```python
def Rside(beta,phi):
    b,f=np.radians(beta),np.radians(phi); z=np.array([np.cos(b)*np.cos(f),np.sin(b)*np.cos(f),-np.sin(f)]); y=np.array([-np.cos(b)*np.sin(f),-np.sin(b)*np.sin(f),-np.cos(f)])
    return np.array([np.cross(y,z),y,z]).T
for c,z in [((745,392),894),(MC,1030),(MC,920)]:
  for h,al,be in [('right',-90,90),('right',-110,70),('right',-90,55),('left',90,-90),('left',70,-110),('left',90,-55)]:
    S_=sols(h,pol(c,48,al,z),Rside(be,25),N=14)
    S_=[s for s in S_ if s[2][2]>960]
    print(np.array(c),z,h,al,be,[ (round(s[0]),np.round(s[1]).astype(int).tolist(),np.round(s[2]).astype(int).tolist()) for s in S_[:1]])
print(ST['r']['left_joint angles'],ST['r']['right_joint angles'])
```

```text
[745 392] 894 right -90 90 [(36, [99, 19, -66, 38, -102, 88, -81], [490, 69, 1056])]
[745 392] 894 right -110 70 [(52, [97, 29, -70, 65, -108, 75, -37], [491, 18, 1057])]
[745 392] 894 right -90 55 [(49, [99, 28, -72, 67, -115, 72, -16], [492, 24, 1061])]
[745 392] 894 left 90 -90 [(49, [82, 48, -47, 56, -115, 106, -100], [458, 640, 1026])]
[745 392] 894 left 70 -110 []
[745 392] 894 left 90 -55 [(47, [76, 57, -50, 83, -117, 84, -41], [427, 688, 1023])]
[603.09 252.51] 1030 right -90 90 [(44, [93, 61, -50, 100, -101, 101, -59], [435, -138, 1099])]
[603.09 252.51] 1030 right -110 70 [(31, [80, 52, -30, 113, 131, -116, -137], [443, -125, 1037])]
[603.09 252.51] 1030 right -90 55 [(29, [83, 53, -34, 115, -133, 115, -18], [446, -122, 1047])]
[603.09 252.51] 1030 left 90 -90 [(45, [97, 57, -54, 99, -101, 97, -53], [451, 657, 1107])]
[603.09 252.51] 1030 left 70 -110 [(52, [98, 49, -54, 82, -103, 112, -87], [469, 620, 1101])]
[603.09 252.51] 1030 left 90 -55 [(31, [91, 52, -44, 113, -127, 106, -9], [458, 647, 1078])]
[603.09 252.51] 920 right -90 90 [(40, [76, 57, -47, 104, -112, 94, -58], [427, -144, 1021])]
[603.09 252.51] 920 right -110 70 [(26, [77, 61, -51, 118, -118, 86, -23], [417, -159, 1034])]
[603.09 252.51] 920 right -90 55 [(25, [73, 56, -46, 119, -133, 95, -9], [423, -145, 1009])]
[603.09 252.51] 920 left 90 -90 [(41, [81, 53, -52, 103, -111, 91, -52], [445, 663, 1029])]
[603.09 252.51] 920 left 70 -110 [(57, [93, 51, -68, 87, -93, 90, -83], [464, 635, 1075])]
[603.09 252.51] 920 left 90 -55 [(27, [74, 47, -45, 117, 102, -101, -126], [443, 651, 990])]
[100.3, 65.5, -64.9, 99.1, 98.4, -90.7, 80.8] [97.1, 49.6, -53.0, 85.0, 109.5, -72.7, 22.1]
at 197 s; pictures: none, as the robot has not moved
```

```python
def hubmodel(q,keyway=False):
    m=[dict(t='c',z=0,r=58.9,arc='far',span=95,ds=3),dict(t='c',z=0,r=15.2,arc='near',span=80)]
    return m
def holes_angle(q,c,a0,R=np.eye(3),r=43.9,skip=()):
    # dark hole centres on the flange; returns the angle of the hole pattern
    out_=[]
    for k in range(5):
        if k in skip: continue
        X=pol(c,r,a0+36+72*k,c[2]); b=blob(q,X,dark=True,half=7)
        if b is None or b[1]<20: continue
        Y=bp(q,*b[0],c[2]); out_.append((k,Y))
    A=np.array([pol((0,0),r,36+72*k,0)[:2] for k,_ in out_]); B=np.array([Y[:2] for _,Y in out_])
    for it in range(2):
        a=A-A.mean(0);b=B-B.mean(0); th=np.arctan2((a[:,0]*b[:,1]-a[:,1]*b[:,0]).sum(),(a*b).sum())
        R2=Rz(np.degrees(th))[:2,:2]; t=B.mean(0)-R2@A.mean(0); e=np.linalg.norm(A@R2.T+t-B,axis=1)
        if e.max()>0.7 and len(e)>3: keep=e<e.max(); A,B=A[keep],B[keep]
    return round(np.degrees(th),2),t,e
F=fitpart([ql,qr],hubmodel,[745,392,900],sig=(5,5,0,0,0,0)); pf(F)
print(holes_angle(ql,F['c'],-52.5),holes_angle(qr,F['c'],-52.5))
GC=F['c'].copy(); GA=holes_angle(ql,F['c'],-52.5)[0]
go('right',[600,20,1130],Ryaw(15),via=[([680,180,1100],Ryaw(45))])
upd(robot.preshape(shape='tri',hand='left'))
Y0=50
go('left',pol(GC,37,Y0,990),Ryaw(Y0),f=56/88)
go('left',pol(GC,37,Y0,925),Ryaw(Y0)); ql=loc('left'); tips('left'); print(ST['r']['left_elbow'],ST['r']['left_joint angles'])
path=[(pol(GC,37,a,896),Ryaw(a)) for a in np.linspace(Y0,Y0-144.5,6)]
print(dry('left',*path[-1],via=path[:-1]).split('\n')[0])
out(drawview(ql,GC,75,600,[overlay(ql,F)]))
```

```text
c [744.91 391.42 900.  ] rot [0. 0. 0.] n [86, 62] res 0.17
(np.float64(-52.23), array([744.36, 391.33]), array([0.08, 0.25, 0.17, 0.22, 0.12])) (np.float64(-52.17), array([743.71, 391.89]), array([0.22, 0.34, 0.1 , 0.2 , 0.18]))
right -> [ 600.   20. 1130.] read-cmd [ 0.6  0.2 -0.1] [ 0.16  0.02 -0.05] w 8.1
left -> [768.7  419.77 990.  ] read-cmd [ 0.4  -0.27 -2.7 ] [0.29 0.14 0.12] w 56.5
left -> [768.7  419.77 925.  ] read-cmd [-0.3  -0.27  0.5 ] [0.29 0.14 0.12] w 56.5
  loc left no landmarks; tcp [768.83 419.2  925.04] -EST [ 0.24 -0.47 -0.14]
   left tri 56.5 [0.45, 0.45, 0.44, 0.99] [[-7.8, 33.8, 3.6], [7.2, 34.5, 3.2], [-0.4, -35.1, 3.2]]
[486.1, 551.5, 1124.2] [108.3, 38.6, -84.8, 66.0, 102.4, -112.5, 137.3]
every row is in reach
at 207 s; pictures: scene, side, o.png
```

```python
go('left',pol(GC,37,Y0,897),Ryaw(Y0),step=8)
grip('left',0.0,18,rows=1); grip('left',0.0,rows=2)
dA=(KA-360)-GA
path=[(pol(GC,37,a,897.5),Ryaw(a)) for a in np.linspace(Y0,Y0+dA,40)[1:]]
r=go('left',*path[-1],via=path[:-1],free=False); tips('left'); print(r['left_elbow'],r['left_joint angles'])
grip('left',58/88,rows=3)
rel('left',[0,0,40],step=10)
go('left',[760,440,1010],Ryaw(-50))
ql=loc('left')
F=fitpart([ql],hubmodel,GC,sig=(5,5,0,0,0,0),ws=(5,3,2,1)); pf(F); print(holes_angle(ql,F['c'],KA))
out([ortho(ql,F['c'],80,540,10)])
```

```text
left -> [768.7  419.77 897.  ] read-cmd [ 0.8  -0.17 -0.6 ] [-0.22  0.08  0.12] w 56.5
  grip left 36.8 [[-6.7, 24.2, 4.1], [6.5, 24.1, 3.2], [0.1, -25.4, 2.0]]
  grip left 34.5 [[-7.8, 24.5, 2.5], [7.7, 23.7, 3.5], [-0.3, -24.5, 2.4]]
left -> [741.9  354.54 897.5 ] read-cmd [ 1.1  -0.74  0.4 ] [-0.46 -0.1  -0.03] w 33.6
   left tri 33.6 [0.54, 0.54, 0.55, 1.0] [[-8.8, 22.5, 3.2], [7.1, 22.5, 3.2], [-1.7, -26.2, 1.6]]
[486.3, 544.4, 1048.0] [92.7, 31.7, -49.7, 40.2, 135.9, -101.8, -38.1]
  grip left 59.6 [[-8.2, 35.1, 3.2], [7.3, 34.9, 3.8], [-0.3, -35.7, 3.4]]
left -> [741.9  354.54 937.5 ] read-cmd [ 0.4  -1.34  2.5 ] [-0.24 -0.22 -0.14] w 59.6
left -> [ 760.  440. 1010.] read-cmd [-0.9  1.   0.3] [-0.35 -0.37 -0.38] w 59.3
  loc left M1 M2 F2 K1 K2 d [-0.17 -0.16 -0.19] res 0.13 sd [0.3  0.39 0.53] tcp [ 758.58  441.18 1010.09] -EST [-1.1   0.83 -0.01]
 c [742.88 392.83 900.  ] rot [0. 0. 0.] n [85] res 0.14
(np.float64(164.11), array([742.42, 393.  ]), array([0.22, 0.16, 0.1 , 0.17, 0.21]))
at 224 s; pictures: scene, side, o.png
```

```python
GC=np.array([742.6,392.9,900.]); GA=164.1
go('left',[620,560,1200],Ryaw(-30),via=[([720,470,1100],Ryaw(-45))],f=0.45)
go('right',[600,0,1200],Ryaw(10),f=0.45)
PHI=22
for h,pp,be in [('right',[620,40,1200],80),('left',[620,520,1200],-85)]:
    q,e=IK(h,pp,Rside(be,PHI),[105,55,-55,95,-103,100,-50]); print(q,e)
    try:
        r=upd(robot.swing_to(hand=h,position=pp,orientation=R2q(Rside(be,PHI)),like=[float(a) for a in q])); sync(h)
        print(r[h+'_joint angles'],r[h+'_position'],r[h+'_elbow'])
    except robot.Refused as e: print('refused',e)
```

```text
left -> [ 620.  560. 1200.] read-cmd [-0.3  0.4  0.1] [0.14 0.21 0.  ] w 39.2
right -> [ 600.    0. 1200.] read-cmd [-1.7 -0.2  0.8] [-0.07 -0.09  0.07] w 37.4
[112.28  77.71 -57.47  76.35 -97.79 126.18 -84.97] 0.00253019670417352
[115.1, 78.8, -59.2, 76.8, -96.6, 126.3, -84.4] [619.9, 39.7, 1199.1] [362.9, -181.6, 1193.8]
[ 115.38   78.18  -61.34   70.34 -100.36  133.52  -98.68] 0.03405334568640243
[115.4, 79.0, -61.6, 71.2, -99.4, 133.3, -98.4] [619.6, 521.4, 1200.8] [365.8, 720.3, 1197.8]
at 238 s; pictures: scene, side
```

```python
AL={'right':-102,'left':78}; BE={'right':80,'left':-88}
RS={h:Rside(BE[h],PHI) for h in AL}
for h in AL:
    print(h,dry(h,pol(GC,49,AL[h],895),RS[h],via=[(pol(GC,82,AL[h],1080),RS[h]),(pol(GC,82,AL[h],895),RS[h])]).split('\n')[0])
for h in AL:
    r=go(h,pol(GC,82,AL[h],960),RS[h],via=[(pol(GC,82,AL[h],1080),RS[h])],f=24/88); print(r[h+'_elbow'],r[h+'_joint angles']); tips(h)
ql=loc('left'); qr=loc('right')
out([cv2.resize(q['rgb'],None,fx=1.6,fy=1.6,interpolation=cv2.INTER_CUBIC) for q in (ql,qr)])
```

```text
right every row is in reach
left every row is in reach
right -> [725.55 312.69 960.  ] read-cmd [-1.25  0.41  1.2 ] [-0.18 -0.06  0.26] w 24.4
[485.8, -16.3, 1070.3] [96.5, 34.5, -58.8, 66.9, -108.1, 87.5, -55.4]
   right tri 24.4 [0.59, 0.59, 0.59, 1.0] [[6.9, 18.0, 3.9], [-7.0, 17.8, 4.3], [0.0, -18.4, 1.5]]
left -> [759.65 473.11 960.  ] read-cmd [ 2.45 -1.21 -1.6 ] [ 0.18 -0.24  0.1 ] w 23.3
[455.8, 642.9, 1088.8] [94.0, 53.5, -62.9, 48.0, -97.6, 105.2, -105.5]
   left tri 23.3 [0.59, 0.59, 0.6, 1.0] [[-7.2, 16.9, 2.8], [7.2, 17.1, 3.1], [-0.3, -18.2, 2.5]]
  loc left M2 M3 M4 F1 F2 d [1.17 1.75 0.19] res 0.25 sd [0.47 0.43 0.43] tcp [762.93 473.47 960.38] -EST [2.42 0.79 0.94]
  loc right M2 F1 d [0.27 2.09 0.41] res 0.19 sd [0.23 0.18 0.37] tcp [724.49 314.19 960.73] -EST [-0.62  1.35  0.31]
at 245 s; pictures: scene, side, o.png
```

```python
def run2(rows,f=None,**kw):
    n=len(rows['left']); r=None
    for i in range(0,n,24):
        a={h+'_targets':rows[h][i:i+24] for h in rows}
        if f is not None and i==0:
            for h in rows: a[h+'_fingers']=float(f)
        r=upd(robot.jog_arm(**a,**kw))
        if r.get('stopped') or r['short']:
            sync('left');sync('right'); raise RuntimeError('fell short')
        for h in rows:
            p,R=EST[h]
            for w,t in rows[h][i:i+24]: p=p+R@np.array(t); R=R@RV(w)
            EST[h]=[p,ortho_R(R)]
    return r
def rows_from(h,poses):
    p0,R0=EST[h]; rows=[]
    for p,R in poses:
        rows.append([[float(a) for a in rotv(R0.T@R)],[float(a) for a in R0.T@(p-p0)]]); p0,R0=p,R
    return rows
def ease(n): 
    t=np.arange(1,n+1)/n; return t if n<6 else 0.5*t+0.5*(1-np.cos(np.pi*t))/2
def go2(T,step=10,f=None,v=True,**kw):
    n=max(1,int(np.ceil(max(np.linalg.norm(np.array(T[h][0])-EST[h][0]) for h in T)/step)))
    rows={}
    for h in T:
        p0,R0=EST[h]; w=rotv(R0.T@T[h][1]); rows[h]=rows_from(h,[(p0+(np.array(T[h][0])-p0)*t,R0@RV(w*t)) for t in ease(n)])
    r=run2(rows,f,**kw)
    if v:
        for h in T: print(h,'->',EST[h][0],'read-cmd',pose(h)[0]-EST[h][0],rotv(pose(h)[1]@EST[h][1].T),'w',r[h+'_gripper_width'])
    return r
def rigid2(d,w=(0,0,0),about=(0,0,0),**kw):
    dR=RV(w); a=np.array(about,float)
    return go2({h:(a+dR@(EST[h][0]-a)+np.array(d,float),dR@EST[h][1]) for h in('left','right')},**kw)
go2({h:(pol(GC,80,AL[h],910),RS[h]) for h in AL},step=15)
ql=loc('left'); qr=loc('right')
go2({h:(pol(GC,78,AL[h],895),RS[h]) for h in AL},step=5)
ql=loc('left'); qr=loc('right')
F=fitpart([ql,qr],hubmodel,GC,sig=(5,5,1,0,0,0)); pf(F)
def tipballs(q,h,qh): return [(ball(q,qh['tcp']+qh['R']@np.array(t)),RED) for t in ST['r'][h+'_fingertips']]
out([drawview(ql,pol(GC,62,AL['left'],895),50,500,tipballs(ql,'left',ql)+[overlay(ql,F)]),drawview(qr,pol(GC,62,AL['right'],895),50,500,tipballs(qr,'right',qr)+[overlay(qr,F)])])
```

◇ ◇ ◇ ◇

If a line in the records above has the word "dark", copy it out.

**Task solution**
    # dark hole centres on the flange; returns the angle of the hole pattern
        X=pol(c,r,a0+36+72*k,c[2]); b=blob(q,X,dark=True,half=7)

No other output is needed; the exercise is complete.